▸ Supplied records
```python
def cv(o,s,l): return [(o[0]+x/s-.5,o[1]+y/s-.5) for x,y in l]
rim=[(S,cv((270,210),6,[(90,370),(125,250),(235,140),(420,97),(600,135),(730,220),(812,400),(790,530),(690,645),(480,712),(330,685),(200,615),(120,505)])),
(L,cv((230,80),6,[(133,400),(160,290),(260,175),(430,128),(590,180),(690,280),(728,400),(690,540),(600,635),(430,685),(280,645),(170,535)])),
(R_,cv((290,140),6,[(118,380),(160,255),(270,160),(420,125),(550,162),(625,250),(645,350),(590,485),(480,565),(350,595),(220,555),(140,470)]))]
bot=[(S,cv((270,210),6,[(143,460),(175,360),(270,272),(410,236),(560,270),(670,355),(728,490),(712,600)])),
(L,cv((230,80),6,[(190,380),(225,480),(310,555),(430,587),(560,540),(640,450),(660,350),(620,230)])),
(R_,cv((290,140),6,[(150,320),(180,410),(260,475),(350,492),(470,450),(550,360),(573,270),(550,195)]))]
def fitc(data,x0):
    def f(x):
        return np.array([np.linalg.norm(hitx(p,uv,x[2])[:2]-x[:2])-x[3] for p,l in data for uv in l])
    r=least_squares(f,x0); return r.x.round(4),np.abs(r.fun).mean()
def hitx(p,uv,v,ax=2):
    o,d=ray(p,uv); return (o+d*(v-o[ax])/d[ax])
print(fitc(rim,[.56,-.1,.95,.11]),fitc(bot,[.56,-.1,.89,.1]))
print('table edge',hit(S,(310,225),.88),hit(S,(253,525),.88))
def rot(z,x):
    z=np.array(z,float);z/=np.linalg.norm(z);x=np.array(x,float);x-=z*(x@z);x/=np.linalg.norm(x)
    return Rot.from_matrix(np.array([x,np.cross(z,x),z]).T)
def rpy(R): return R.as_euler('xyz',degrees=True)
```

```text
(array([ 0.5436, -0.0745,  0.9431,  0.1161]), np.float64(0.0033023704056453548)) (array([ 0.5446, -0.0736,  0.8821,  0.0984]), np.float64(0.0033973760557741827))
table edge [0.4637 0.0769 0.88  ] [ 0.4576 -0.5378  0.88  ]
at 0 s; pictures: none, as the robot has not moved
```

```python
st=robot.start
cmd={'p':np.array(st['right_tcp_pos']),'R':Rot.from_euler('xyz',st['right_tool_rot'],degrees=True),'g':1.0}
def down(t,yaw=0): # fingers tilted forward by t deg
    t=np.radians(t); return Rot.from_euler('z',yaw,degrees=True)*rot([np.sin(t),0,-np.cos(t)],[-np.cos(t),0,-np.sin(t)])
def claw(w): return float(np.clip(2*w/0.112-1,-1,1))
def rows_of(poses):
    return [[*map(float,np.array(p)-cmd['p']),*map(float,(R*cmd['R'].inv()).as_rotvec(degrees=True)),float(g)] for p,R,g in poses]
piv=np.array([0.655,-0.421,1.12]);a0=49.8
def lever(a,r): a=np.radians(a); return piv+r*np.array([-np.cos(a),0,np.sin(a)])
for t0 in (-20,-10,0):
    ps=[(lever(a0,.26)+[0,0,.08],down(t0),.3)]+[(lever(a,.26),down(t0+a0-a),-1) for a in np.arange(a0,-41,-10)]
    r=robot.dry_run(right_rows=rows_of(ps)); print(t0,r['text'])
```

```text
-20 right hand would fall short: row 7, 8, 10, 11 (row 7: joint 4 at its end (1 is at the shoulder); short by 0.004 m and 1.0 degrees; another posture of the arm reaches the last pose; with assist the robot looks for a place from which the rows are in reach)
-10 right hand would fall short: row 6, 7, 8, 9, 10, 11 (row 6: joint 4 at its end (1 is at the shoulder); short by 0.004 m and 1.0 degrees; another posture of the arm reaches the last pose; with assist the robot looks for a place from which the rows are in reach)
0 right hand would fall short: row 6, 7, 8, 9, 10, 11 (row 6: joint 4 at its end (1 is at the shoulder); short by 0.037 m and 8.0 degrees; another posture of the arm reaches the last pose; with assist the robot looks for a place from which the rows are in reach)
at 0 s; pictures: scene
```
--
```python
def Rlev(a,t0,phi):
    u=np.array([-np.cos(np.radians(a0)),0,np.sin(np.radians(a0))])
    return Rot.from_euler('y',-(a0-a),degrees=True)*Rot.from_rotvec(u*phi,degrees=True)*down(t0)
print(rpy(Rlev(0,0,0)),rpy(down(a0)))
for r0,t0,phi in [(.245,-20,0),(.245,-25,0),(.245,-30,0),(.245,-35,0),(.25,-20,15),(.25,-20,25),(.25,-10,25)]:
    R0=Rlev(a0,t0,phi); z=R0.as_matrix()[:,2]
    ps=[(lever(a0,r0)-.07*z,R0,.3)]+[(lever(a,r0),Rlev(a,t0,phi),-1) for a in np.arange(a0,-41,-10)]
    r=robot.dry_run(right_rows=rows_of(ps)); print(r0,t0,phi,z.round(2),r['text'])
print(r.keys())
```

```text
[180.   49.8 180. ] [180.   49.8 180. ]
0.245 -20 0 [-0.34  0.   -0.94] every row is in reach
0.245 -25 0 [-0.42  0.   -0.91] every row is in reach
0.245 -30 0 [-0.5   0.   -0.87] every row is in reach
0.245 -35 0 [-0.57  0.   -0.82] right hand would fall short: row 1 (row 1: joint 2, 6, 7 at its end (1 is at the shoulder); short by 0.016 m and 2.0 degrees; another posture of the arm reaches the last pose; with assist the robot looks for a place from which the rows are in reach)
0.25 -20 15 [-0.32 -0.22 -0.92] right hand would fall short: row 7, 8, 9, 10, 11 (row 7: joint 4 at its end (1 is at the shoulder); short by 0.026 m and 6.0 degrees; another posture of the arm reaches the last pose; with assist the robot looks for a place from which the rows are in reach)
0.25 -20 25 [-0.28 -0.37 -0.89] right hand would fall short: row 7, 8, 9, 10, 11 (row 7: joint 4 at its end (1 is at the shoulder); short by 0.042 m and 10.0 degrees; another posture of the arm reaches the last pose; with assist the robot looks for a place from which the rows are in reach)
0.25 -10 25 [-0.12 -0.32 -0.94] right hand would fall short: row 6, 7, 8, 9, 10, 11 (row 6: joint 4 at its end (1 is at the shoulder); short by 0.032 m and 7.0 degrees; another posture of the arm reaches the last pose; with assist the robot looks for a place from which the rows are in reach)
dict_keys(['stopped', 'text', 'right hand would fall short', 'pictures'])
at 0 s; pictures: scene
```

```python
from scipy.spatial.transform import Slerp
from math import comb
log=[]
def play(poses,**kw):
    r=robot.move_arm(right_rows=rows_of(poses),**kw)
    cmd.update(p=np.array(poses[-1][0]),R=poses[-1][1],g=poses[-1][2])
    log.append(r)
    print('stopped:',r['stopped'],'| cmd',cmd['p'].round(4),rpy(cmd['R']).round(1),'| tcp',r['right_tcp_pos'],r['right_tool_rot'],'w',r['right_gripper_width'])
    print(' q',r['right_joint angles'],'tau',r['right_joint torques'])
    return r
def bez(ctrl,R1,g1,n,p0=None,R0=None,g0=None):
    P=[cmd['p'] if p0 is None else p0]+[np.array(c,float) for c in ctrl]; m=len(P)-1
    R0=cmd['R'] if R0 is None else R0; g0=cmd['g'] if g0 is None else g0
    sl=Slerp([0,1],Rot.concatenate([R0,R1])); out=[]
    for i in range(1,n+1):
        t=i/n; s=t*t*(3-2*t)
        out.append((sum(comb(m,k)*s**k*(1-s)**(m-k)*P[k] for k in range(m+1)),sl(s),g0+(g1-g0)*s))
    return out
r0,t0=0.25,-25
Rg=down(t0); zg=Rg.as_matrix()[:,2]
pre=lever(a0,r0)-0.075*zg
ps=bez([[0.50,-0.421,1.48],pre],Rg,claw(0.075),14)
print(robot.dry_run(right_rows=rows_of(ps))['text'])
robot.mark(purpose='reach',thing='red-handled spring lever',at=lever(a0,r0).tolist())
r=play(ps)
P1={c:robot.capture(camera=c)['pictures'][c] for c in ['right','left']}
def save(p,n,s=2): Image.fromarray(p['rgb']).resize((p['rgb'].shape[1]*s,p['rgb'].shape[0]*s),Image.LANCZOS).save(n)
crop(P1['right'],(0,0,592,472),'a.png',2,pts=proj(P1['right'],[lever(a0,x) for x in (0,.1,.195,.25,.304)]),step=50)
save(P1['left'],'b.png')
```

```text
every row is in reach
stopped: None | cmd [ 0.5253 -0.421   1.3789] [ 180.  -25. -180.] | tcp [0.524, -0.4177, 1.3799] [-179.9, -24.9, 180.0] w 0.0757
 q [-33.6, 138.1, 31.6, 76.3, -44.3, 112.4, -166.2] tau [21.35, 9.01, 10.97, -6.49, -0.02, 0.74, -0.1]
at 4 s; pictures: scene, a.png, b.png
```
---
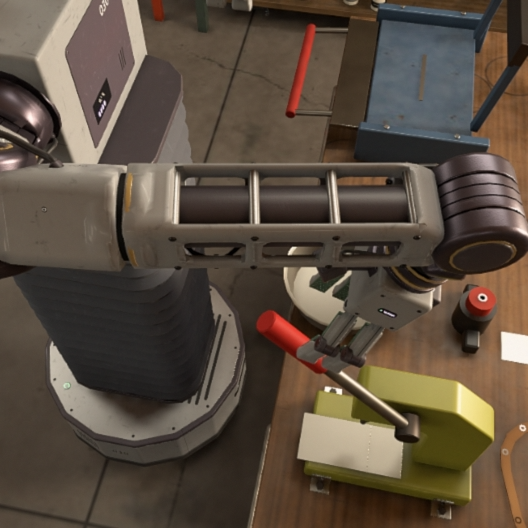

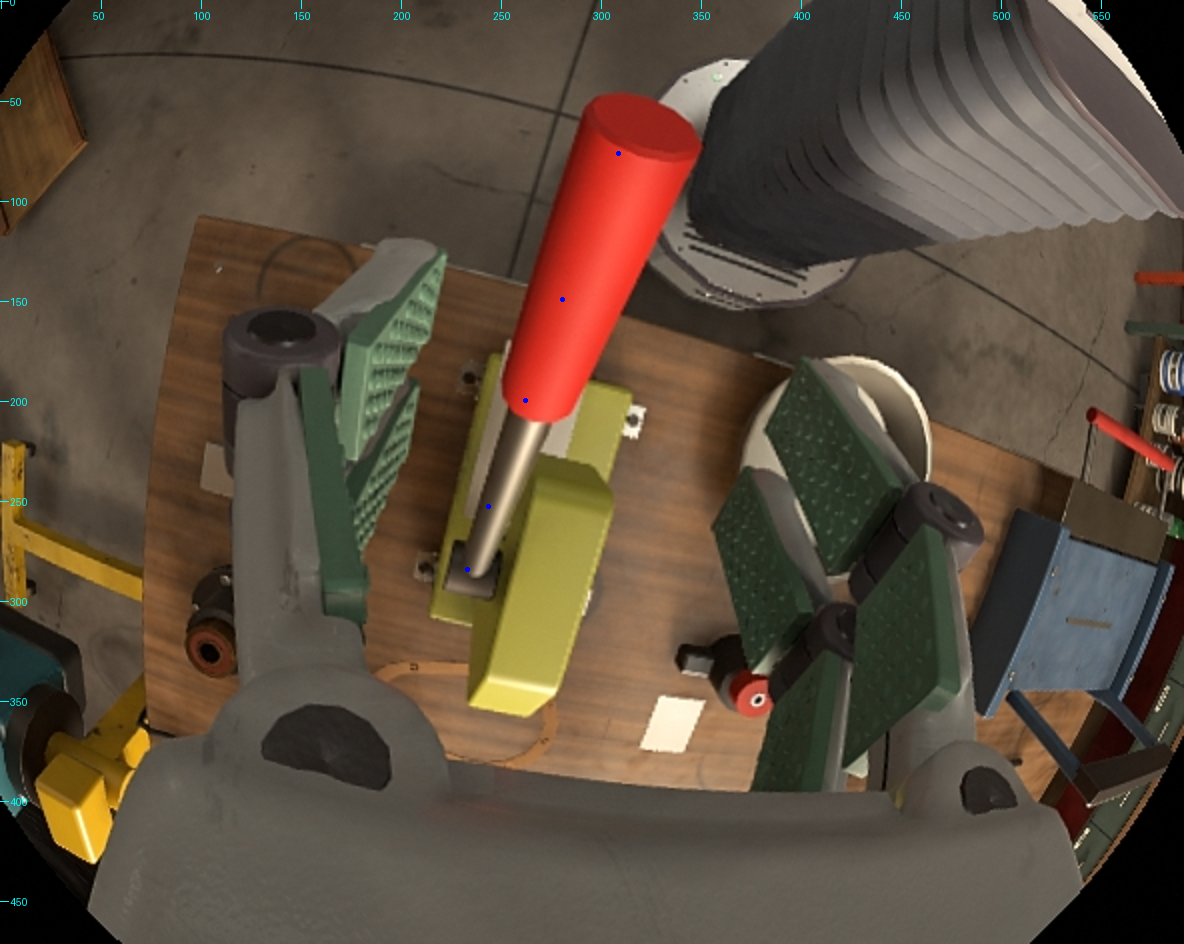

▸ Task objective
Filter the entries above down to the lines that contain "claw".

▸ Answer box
def claw(w): return float(np.clip(2*w/0.112-1,-1,1))
ps=bez([[0.50,-0.421,1.48],pre],Rg,claw(0.075),14)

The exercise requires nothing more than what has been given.